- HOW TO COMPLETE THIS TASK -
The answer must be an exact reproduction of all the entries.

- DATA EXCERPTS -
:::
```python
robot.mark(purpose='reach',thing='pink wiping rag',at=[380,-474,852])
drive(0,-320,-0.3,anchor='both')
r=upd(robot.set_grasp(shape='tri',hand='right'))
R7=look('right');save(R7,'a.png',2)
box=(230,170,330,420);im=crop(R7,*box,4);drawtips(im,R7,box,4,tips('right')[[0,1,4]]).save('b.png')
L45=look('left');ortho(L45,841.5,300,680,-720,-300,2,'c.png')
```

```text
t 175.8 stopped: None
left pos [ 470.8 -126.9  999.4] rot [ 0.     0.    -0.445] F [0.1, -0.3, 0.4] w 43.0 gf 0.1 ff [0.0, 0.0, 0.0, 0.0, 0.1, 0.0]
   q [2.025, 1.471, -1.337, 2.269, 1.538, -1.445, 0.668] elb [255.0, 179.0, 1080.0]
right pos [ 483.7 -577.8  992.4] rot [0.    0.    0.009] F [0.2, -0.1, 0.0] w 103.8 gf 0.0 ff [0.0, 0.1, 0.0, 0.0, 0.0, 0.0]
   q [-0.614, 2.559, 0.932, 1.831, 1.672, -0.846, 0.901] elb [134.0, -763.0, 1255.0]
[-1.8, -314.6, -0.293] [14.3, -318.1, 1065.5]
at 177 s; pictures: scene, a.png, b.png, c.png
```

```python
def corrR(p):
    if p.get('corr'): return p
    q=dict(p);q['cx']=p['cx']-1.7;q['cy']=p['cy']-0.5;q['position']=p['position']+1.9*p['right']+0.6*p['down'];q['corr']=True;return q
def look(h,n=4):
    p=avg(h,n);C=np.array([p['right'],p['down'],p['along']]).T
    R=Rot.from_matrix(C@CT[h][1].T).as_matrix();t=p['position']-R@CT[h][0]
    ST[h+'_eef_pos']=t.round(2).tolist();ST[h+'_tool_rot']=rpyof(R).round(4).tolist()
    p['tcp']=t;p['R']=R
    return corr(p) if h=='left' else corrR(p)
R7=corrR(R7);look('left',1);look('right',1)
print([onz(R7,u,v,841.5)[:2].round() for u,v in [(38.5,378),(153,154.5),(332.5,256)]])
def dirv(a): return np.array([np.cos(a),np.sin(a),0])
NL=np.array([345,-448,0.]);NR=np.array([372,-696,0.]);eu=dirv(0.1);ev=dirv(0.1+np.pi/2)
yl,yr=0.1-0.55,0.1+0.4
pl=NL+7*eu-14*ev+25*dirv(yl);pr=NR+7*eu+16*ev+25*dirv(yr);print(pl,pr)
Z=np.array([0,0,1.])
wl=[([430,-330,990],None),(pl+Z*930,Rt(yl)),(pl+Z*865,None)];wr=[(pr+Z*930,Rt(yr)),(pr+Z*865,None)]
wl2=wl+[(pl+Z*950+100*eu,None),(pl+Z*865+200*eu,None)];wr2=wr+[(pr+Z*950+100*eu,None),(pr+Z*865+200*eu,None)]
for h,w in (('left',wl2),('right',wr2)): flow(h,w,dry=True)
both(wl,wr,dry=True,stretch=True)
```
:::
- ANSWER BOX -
```python
robot.mark(purpose='reach',thing='pink wiping rag',at=[380,-474,852])
drive(0,-320,-0.3,anchor='both')
r=upd(robot.set_grasp(shape='tri',hand='right'))
R7=look('right');save(R7,'a.png',2)
box=(230,170,330,420);im=crop(R7,*box,4);drawtips(im,R7,box,4,tips('right')[[0,1,4]]).save('b.png')
L45=look('left');ortho(L45,841.5,300,680,-720,-300,2,'c.png')
```

```text
t 175.8 stopped: None
left pos [ 470.8 -126.9  999.4] rot [ 0.     0.    -0.445] F [0.1, -0.3, 0.4] w 43.0 gf 0.1 ff [0.0, 0.0, 0.0, 0.0, 0.1, 0.0]
   q [2.025, 1.471, -1.337, 2.269, 1.538, -1.445, 0.668] elb [255.0, 179.0, 1080.0]
right pos [ 483.7 -577.8  992.4] rot [0.    0.    0.009] F [0.2, -0.1, 0.0] w 103.8 gf 0.0 ff [0.0, 0.1, 0.0, 0.0, 0.0, 0.0]
   q [-0.614, 2.559, 0.932, 1.831, 1.672, -0.846, 0.901] elb [134.0, -763.0, 1255.0]
[-1.8, -314.6, -0.293] [14.3, -318.1, 1065.5]
at 177 s; pictures: scene, a.png, b.png, c.png
```

```python
def corrR(p):
    if p.get('corr'): return p
    q=dict(p);q['cx']=p['cx']-1.7;q['cy']=p['cy']-0.5;q['position']=p['position']+1.9*p['right']+0.6*p['down'];q['corr']=True;return q
def look(h,n=4):
    p=avg(h,n);C=np.array([p['right'],p['down'],p['along']]).T
    R=Rot.from_matrix(C@CT[h][1].T).as_matrix();t=p['position']-R@CT[h][0]
    ST[h+'_eef_pos']=t.round(2).tolist();ST[h+'_tool_rot']=rpyof(R).round(4).tolist()
    p['tcp']=t;p['R']=R
    return corr(p) if h=='left' else corrR(p)
R7=corrR(R7);look('left',1);look('right',1)
print([onz(R7,u,v,841.5)[:2].round() for u,v in [(38.5,378),(153,154.5),(332.5,256)]])
def dirv(a): return np.array([np.cos(a),np.sin(a),0])
NL=np.array([345,-448,0.]);NR=np.array([372,-696,0.]);eu=dirv(0.1);ev=dirv(0.1+np.pi/2)
yl,yr=0.1-0.55,0.1+0.4
pl=NL+7*eu-14*ev+25*dirv(yl);pr=NR+7*eu+16*ev+25*dirv(yr);print(pl,pr)
Z=np.array([0,0,1.])
wl=[([430,-330,990],None),(pl+Z*930,Rt(yl)),(pl+Z*865,None)];wr=[(pr+Z*930,Rt(yr)),(pr+Z*865,None)]
wl2=wl+[(pl+Z*950+100*eu,None),(pl+Z*865+200*eu,None)];wr2=wr+[(pr+Z*950+100*eu,None),(pr+Z*865+200*eu,None)]
for h,w in (('left',wl2),('right',wr2)): flow(h,w,dry=True)
both(wl,wr,dry=True,stretch=True)
```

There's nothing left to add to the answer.